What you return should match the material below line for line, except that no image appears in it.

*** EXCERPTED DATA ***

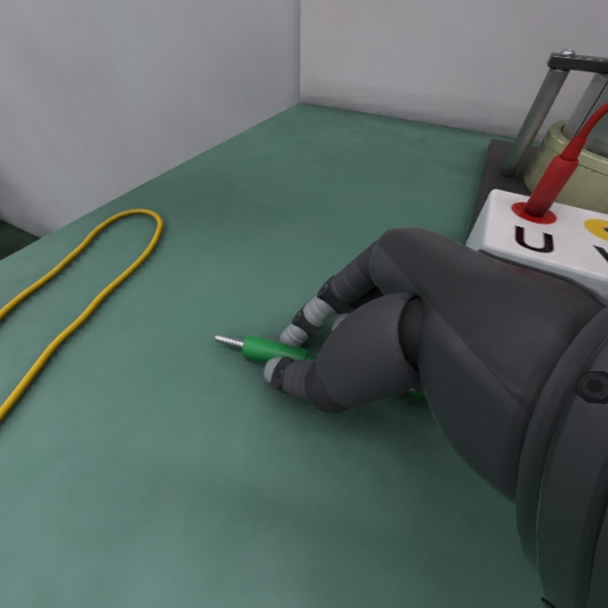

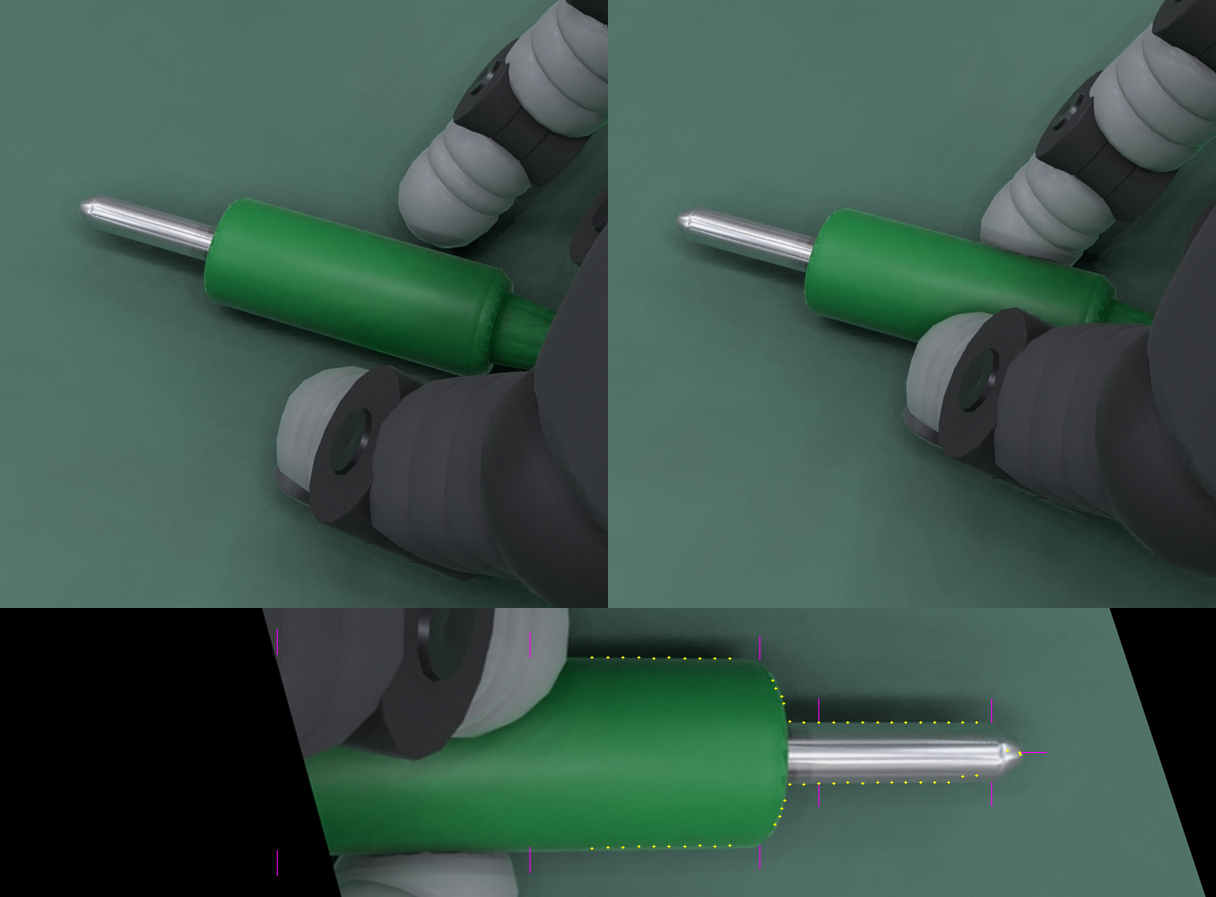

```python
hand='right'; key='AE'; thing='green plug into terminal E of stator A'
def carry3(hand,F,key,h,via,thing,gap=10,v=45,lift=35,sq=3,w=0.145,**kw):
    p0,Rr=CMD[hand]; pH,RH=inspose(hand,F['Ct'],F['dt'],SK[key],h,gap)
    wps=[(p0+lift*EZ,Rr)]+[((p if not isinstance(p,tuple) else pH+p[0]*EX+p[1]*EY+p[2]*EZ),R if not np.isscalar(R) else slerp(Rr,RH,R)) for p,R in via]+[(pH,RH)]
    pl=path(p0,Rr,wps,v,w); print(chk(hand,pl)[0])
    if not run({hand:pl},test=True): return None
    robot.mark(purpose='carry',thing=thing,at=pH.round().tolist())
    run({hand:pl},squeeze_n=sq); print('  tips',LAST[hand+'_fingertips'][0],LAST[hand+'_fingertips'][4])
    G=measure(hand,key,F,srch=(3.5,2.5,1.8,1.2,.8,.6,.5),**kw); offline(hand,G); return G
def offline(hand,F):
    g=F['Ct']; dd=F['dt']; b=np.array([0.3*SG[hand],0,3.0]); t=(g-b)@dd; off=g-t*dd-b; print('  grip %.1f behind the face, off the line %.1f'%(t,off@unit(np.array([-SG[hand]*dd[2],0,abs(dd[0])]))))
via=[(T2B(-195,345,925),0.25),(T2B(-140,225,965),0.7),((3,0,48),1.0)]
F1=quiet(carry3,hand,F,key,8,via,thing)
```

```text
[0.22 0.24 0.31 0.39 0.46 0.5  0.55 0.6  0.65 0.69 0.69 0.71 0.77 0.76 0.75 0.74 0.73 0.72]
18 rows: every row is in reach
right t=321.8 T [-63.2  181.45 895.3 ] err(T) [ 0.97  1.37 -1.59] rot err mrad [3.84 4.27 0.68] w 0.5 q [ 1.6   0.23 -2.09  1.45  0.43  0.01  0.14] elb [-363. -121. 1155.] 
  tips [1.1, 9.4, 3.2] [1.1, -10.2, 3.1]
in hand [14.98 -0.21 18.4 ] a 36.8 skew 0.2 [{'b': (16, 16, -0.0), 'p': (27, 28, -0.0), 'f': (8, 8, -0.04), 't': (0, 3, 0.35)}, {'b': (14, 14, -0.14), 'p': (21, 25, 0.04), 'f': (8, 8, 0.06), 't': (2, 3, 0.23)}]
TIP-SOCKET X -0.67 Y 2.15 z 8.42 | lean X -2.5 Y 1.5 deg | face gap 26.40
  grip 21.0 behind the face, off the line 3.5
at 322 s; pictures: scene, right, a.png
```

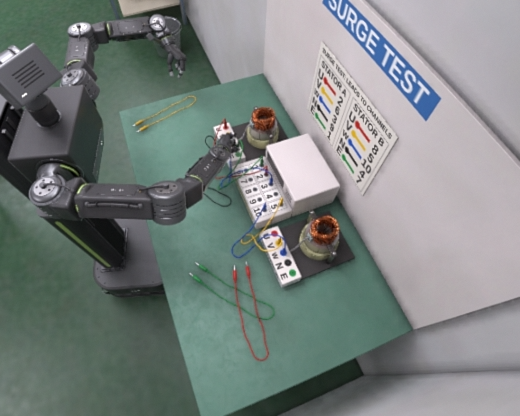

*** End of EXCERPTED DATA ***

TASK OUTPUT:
```python
hand='right'; key='AE'; thing='green plug into terminal E of stator A'
def carry3(hand,F,key,h,via,thing,gap=10,v=45,lift=35,sq=3,w=0.145,**kw):
    p0,Rr=CMD[hand]; pH,RH=inspose(hand,F['Ct'],F['dt'],SK[key],h,gap)
    wps=[(p0+lift*EZ,Rr)]+[((p if not isinstance(p,tuple) else pH+p[0]*EX+p[1]*EY+p[2]*EZ),R if not np.isscalar(R) else slerp(Rr,RH,R)) for p,R in via]+[(pH,RH)]
    pl=path(p0,Rr,wps,v,w); print(chk(hand,pl)[0])
    if not run({hand:pl},test=True): return None
    robot.mark(purpose='carry',thing=thing,at=pH.round().tolist())
    run({hand:pl},squeeze_n=sq); print('  tips',LAST[hand+'_fingertips'][0],LAST[hand+'_fingertips'][4])
    G=measure(hand,key,F,srch=(3.5,2.5,1.8,1.2,.8,.6,.5),**kw); offline(hand,G); return G
def offline(hand,F):
    g=F['Ct']; dd=F['dt']; b=np.array([0.3*SG[hand],0,3.0]); t=(g-b)@dd; off=g-t*dd-b; print('  grip %.1f behind the face, off the line %.1f'%(t,off@unit(np.array([-SG[hand]*dd[2],0,abs(dd[0])]))))
via=[(T2B(-195,345,925),0.25),(T2B(-140,225,965),0.7),((3,0,48),1.0)]
F1=quiet(carry3,hand,F,key,8,via,thing)
```

```text
[0.22 0.24 0.31 0.39 0.46 0.5  0.55 0.6  0.65 0.69 0.69 0.71 0.77 0.76 0.75 0.74 0.73 0.72]
18 rows: every row is in reach
right t=321.8 T [-63.2  181.45 895.3 ] err(T) [ 0.97  1.37 -1.59] rot err mrad [3.84 4.27 0.68] w 0.5 q [ 1.6   0.23 -2.09  1.45  0.43  0.01  0.14] elb [-363. -121. 1155.] 
  tips [1.1, 9.4, 3.2] [1.1, -10.2, 3.1]
in hand [14.98 -0.21 18.4 ] a 36.8 skew 0.2 [{'b': (16, 16, -0.0), 'p': (27, 28, -0.0), 'f': (8, 8, -0.04), 't': (0, 3, 0.35)}, {'b': (14, 14, -0.14), 'p': (21, 25, 0.04), 'f': (8, 8, 0.06), 't': (2, 3, 0.23)}]
TIP-SOCKET X -0.67 Y 2.15 z 8.42 | lean X -2.5 Y 1.5 deg | face gap 26.40
  grip 21.0 behind the face, off the line 3.5
at 322 s; pictures: scene, right, a.png
```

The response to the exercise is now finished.